Geology professor John Valley used a customized instrument known as a secondary ion mass spectrometer to detect the chemical signatures of life that lived 3.5 billion years ago.
Biological life appeared shortly after the Earth formed 4.5 billion years ago, according to research by UW-Madison geologist John Valley.
Although evidence has suggested for some time that life emerged earlier than had been believed, Valley’s decade-long study of 3.5 billion-year-old microfossils is the most compelling to date.
Valley discovered biochemical remnants that were from advanced species’ of microbes, meaning single-celled life must have appeared within Earth’s first 1 billion years.
“It’s completely possible life has existed the entire time and we just don’t have the evidence to prove it,” he says.
Valley says there has been “a long and focused search for evidence of early life,” beginning in 1953, when UW-Madison geologist Stanley Tyler found the first microfossils in a 1.8-billion-year-old gunflint chert on the shore of Lake Superior.
“Prior to that,” Valley says, “the oldest fossils were believed to be 550 million years old.”
The latest discovery was a joint effort by Valley and J. William Schopf, the director of UCLA’s Center for the Study of Evolution and the Origin of Life.
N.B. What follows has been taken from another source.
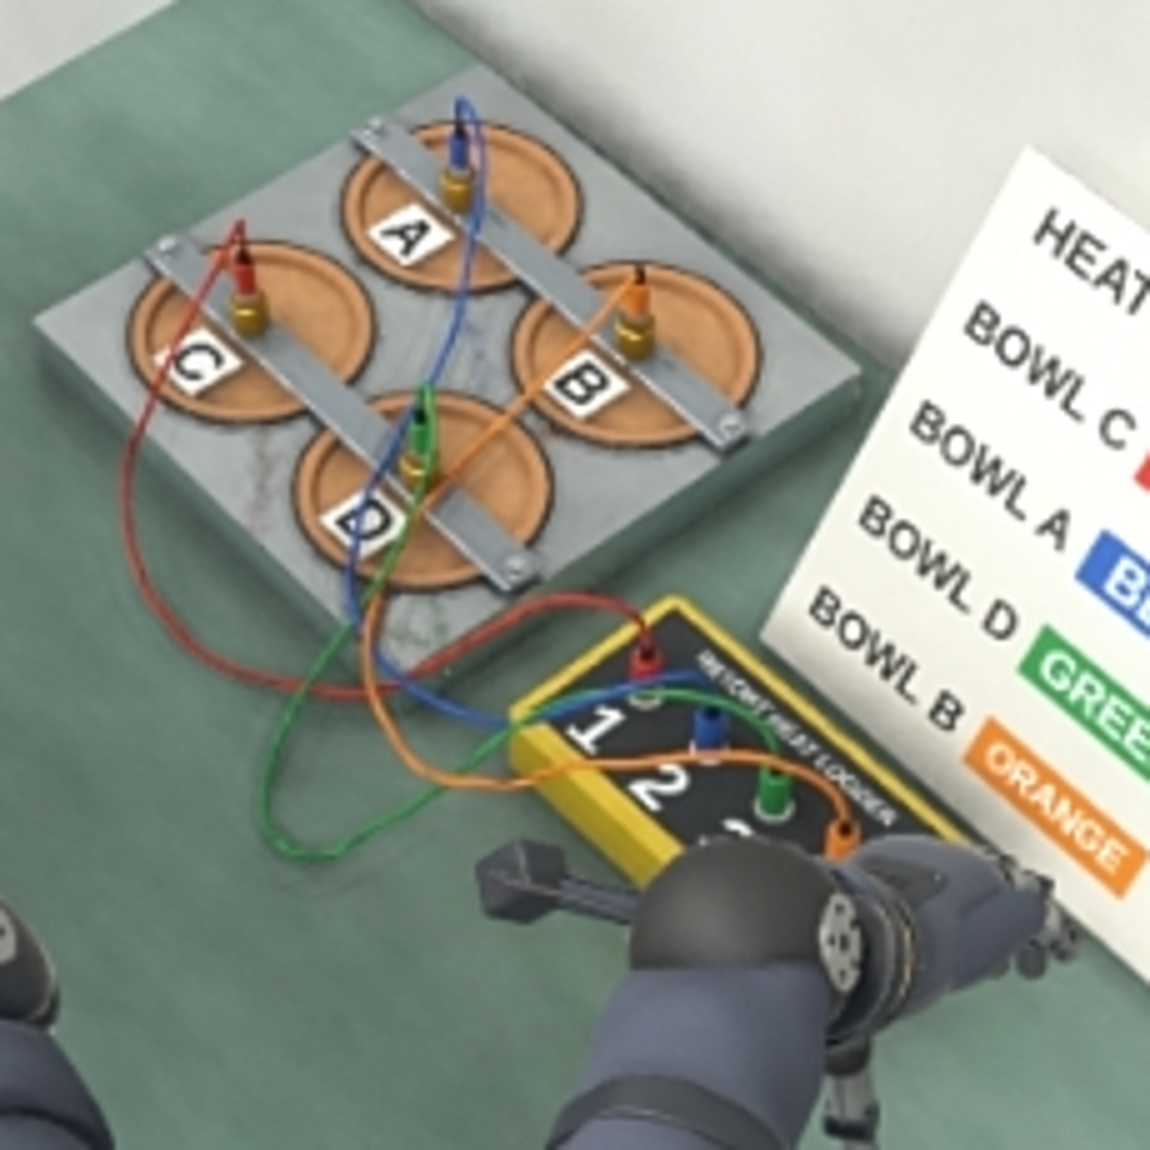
Schopf found the microfossils 25 years ago in western Australia’s Pilbara Craton, one of just two areas of undisturbed crust dating back to the eon in which the Earth had cooled down enough to allow continents to form. The fossils were found in Quartz-rich sedimentary rocks that have never been recrystallized, so the sediment layers are pristine.
The research, funded by NASA’s Astrobiology Institute, relied on a $3 million instrument known as a secondary ion mass spectrometer (SIMS). The SIMS — manufactured by Paris-based CAMECA Instruments, which has a factory in Madison — was customized to allow the team to count carbon isotopes.
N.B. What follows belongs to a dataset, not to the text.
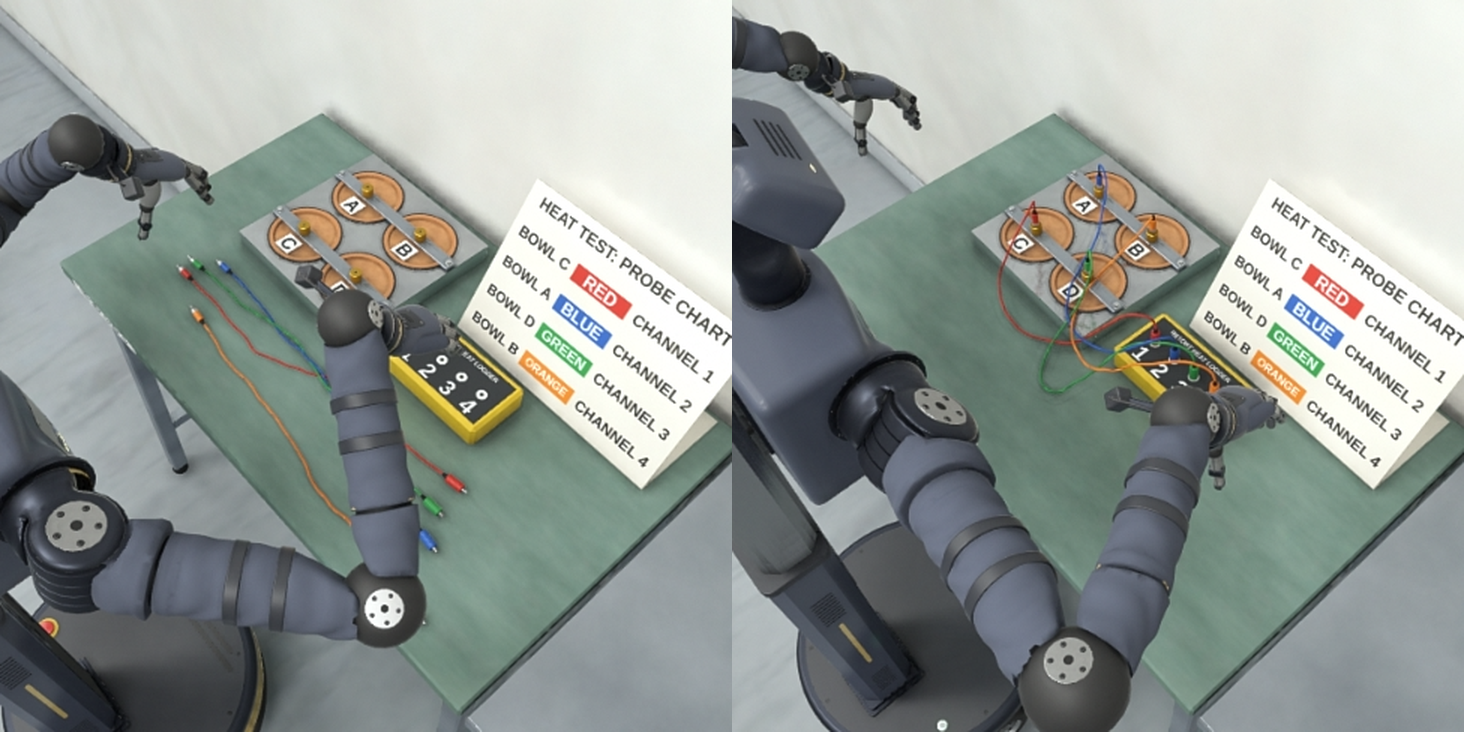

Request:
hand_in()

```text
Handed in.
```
By concentrating an ion beam on targets within the fossils, the team detected the chemical signatures of life that lived 3.5 billion years ago.
Initially, Schopf believed the microfossils represented 11 microbial species, but the new analysis has brought that number down to three. By counting the ratios of specific carbon isotopes — the basis of all known life — researchers found the evidence of life.
“We could see very delicate chemical textures,” Valley says. “If you laid out the fossils in a row, eight of them would fit across the diameter of a human hair, so they’re very small.”
Although microscopic, they were not simple. “Not only were these microbes living, but it was a complex community of microbes, there was an ecosystem,” says Valley, adding that that complexity took time to develop. “So this isn’t the first life; the first life had to have been much earlier.”
Perhaps as early as 200 million years after the Earth formed, meaning that microbes survived the Late Heavy Bombardment period, when leftovers from the birth of solar system pelted the planet and remelted most of its original crust.
For 3.5 billion years, life was single-celled. Not until the atmosphere was sufficiently oxygenated did animals emerge, around 500 million years ago.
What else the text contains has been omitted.